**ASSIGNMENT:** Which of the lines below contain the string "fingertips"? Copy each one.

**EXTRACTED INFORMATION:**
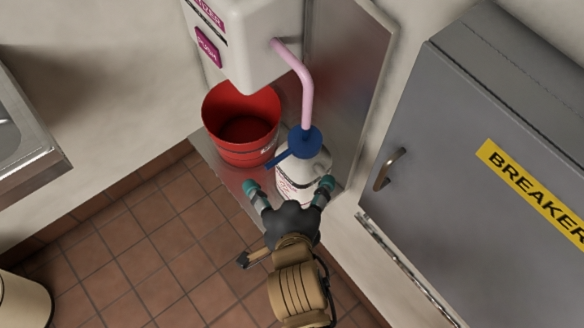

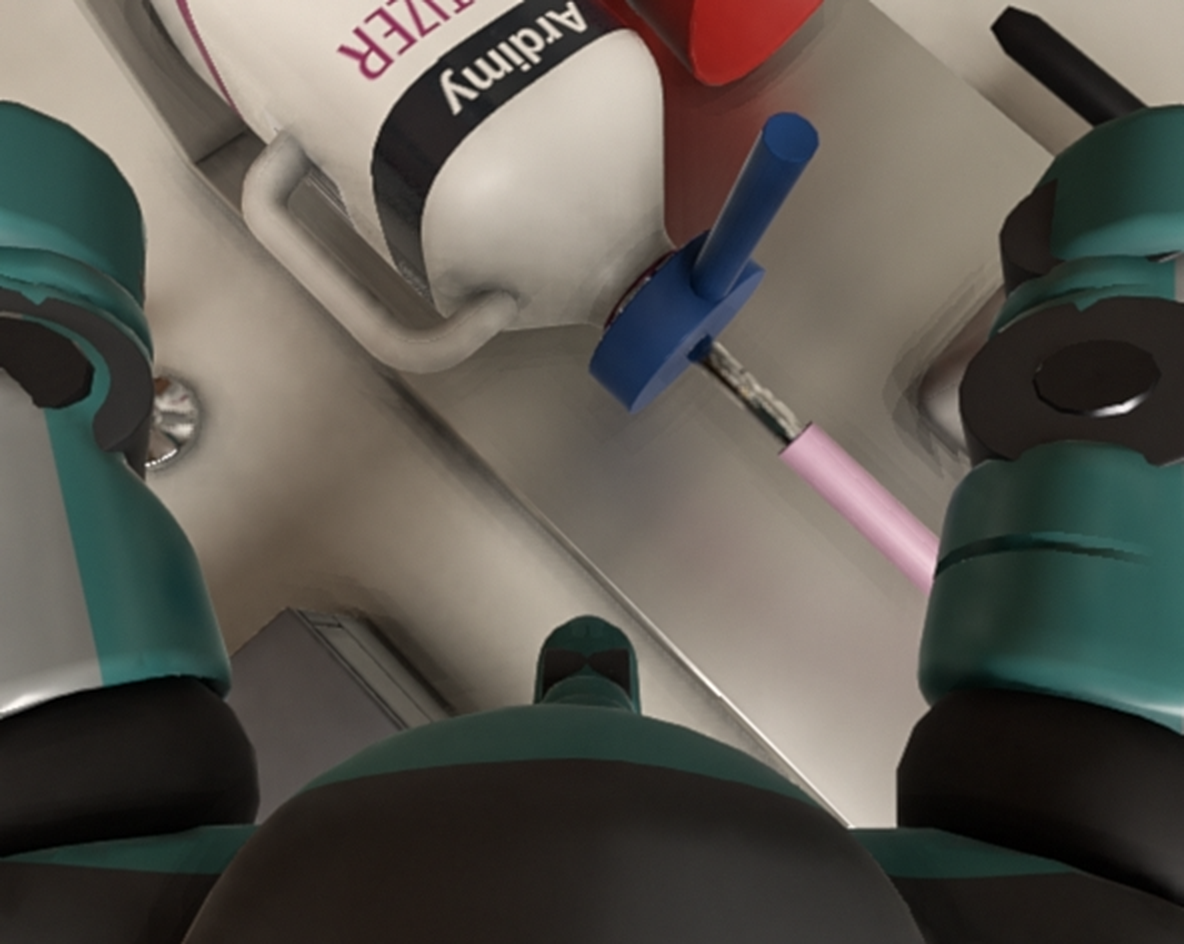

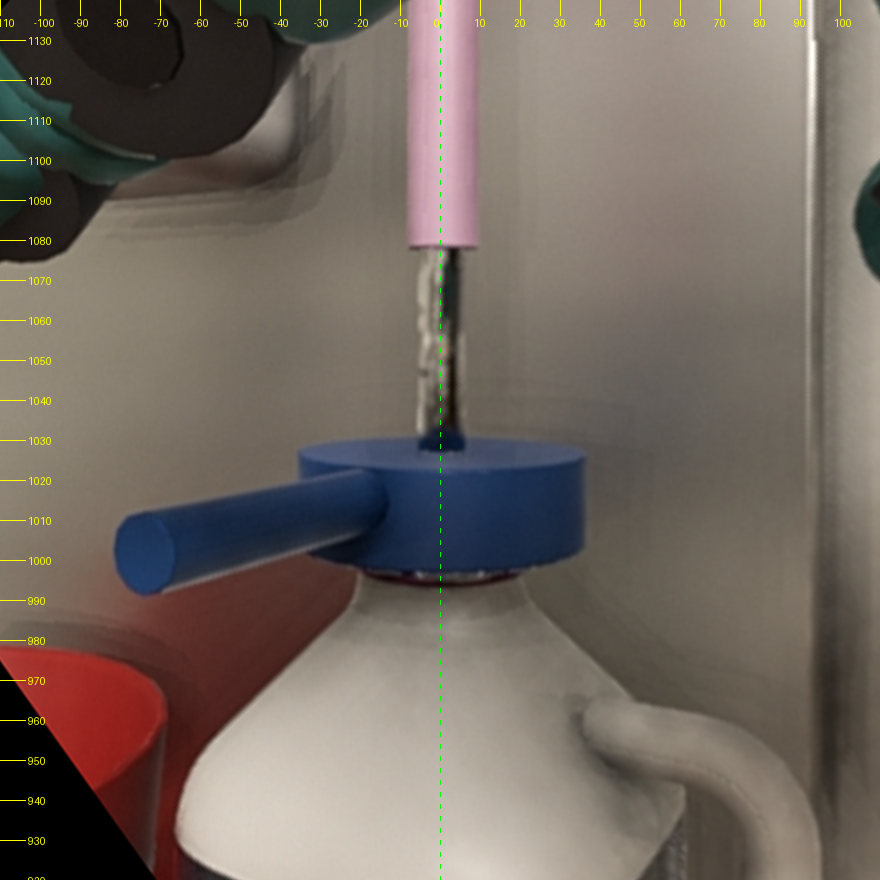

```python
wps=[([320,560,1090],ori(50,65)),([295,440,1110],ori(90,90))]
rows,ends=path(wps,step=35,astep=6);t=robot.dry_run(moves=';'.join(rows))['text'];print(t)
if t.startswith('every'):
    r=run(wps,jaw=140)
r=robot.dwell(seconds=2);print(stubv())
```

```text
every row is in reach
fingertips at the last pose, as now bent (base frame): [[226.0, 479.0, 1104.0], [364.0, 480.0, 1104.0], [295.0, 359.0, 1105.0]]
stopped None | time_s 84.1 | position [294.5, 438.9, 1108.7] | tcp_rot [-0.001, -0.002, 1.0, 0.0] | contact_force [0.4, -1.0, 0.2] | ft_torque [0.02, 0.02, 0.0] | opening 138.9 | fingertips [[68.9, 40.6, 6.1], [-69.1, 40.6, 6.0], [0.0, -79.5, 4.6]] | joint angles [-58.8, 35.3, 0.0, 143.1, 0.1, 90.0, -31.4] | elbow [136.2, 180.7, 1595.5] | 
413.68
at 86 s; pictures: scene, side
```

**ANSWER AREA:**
fingertips at the last pose, as now bent (base frame): [[226.0, 479.0, 1104.0], [364.0, 480.0, 1104.0], [295.0, 359.0, 1105.0]]
stopped None | time_s 84.1 | position [294.5, 438.9, 1108.7] | tcp_rot [-0.001, -0.002, 1.0, 0.0] | contact_force [0.4, -1.0, 0.2] | ft_torque [0.02, 0.02, 0.0] | opening 138.9 | fingertips [[68.9, 40.6, 6.1], [-69.1, 40.6, 6.0], [0.0, -79.5, 4.6]] | joint angles [-58.8, 35.3, 0.0, 143.1, 0.1, 90.0, -31.4] | elbow [136.2, 180.7, 1595.5] | 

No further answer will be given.